Question

A 2400-kg satellite is in a circular orbit around a planet. the satellite travels with a constant speed of 6670 m/s. the radius of the circular orbit is 8.92 × 106 m. calculate the magnitude of the gravitational force exerted on the satellite by the planet.

Answer 1

Answer:

Gravitational force, F = 11970.1 N

Explanation:

It is given that,

Mass of the satellite, m = 2400 kg

Speed of the satellite, v = 6670 m/s

Radius of the circular path, $r=8.92\times 10^6\ m$

Let F is the magnitude of the gravitational force exerted on the satellite by the planet. The centripetal force is equal to the gravitational force.
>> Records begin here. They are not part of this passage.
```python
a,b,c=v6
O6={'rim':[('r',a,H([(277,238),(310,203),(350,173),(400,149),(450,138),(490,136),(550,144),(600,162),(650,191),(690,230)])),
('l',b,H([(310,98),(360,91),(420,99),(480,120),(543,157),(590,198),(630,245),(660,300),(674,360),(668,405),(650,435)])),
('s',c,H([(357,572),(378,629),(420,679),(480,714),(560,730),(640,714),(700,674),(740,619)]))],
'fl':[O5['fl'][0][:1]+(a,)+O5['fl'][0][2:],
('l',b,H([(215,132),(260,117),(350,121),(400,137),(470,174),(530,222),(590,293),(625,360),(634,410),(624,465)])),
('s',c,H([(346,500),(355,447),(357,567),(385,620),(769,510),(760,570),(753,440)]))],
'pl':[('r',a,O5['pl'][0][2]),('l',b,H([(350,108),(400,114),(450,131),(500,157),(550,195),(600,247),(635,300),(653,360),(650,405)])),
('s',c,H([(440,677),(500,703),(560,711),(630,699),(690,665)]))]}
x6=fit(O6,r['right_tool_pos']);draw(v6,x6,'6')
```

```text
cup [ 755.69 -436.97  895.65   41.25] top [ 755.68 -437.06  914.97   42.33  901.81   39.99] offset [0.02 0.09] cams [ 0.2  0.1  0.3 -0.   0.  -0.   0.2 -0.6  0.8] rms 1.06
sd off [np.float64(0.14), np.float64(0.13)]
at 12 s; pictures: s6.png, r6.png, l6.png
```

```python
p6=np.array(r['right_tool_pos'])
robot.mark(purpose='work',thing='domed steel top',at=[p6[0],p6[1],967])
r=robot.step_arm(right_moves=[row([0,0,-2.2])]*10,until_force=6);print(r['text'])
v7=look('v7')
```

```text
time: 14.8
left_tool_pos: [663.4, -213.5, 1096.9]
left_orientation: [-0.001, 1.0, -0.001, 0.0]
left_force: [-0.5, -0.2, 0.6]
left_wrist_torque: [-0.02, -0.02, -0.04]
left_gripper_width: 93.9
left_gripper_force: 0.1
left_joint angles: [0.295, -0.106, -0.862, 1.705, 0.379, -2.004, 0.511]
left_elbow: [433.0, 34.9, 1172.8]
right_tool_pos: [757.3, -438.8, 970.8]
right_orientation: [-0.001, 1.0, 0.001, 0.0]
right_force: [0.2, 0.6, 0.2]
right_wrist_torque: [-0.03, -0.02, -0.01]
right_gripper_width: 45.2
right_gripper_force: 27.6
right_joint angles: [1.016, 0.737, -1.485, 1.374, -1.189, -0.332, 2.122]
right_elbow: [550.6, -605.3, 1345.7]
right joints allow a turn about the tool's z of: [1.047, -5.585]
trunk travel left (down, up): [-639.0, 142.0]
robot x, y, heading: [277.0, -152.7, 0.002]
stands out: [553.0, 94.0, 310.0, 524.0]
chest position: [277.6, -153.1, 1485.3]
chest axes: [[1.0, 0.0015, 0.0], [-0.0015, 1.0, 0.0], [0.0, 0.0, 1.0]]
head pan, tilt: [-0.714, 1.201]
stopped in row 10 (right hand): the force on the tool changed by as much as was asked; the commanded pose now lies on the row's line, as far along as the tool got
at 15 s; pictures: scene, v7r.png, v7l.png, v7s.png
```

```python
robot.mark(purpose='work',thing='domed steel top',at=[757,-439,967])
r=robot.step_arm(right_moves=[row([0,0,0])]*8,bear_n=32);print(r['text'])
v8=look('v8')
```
It is equal to :

$F=\dfrac{mv^2}{r}$

$F=\dfrac{2400\times (6670)^2}{8.92\times 10^6}$

F = 11970.1 N

So, the magnitude of the gravitational force exerted on the satellite by the planet is 11970.1 N. Hence, this is the required solution.

Answer 2

The gravitational force exerted on the satellite is called the centrifugal force, the force keeping it orbiting to the planet. Its formula is F= mass times the square of the velocity all over the radius.Thus,

F = 2400 * 6670^2 * (1/8.92x10^6) 
F = 11,970 N

I hope I was able to help you. Have a good day.